The advantage of an electrically operated gas lift valve is that its choke size can be infinitely adjusted rather than restricted to some number of specific settings. And that has particular promise for dual completions in which two sets of production strings housed in the same casing are used to drain separate zones. Since they are connected within the system they are nearly impossible to set for optimal efficiency.

"What happens is since they share the gas from the annulus what you do to one side of the completion affects the other," Malone explained. "Traditionally that meant pulling both valves and trying to adjust them to compliment each other."

Once changes are made to the valves, they are run back in their prospective tubing strings and the well is brought back on production. If the results are less than optimal the operator must do a cost-benefit analysis to decide if the operation is worth repeating. Often operators decide to simply live with what they have rather than risk another intervention that may not significantly help. As Malone put it, "You try but you can never really optimize a dual string gas lift."

With an electrically controlled valve in each side of the dual completion, however, the operator sees immediately the effect of changes made to either well. He can infinitely adjust the two with no intervention cost at all. Also, since the final effects caused by changing gas injection rates can take some time to stabilize, the operator can use as much time as necessary to fine-tune the process, again without cost in either intervention equipment or lost production.

"The market is there for more than subsea," Malone says, "since while non-intervention is important it is more important that [electronic control] is the best way to optimize a dual completion on gas lift."

Norsk Hydro has also combined Schlumberger's smart well technology with gas lift to turn a Norwegian North Sea project doomed by poor economics into a considerable money maker.

The prospect's geology is a familiar configuration of a thin oil rim with a gas cap and water drive. Recovering the highest percentage of oil from such a configuration requires a horizontal well be drilled close to the water contact.
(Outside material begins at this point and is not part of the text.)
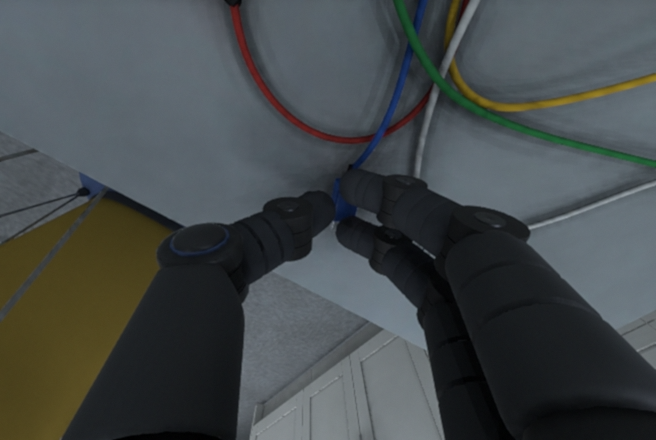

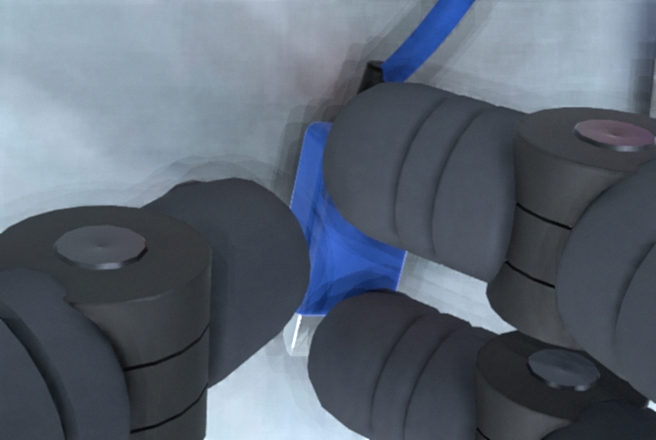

Unfortunately such a completion assures water intrusion early in the well's life, suppressing oil production to beneath the economic limit. Moving the perforation farther from the oil-water contact does not solve the problem either as that would result in another economic liability, that of leaving behind a large percentage of the oil in place.

Also, the initial costs of traditional gas injection systems are greatly exaggerated by a subsea completion even before considering the high cost of inevitable numerous interventions. The creative solution to the apparent dilemma of where best to place the perforations came in the form of a blend of gas lift and smart well flow control technology.

First, the company perforated the gas cap in the vertical section above the horizontal well bore. Then the well was completed with an electronically actuated gas lift valve across the gas zone. When the operator begins to see water production, the gas valve will be opened to the appropriate rate so the water can be lifted with the oil rather than instead of it. The economics of such a seemingly basic solution holds significant potential for similar marginal projects.

"It is a very interesting project because before [the installation] the project was not economically practical," Malone said. "But because of this application ultimate recovery will be in the hundreds of millions of dollars. They are the only ones to have done it so far but when you look at it, it is a real winner of an application because you eliminate all the compression infrastructure of a conventional compressed-gas installation."

In a testimony to the technique's success, Norsk has installed the system in five wells, will install seven more in 2000, and will have about 50 in the ground when the project is complete.